El camino del No Alineamiento Activo
La debacle diplomática que fue la IX Cumbre de las Américas (calificativo utilizado nada menos que por Richard Haass, presidente del Council on Foreign Relations, y vocero más autorizado del establishment de la política exterior estadounidense) debería servir de llamado de atención a los países de la región. Ella reflejó el indudable declinar de los Estados Unidos como potencia hegemónica, por una parte, así como su incapacidad para producir respuestas a los enormes desafíos de América Latina y el Caribe en la crítica coyuntura actual. A su vez, el rechazo que produjo la exclusión en forma arbitraria e inconsulta de tres países indicó que, pese a las divisiones y diferencias entre los distintos países, aún existe un mínimo sentimiento, si no de unidad, al menos de dignidad compartida.

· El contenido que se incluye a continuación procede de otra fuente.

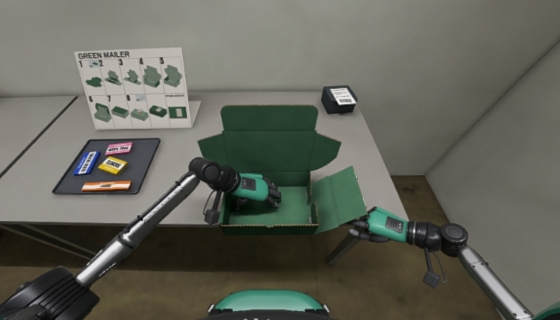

La elección de Gustavo Petro a la presidencia de Colombia, primer presidente de izquierda que llega a la Casa de Nariño, en un país conocido como el más cercano a Washington en la región, reafirma la noción de que América Latina ha entrado en un nuevo ciclo político. Ello se vería ratificado con creces de darse una victoria de Lula en las elecciones presidenciales en Brasil en octubre, algo abonado por los resultados de las encuestas actuales.

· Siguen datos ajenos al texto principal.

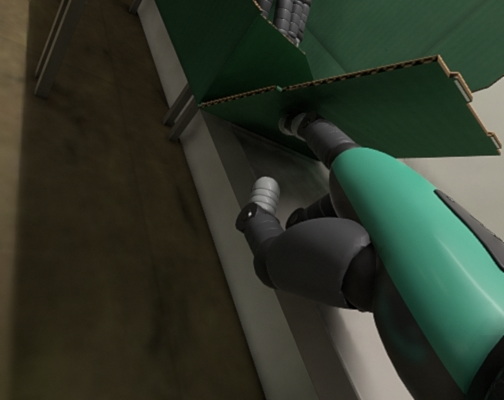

Es en ese cuadro que surge la urgencia de una nueva política exterior para los países latinoamericanos y caribeños, una que responda a la gravedad de la crisis actual. Como hemos planteado con mis colegas Fortin y Ominami en nuestro reciente libro 1, ello significa una diplomacia de equidistancia entre las grandes potencias. Esto implica no alinearse en forma automática ni con Washington ni con Beijing (ni Moscú), sino que poner el interés nacional de cada país como Norte, y proceder acorde. Para tener éxito, esto requiere un grado mínimo de cooperación y coordinación intrarregional, algo que se debería ver facilitado en este nuevo ciclo político, en que las fuerzas progresistas vuelven a hacerse cargo en la América morena. La oportunidad esta allí. Veremos si los nuevos y no tan nuevos líderes que están tomando las riendas en estos difíciles momentos la saben aprovechar, o si se dejarán seducir por los cantos de sirena de aquellos que viven fomentando la división y fragmentación en estas tierras.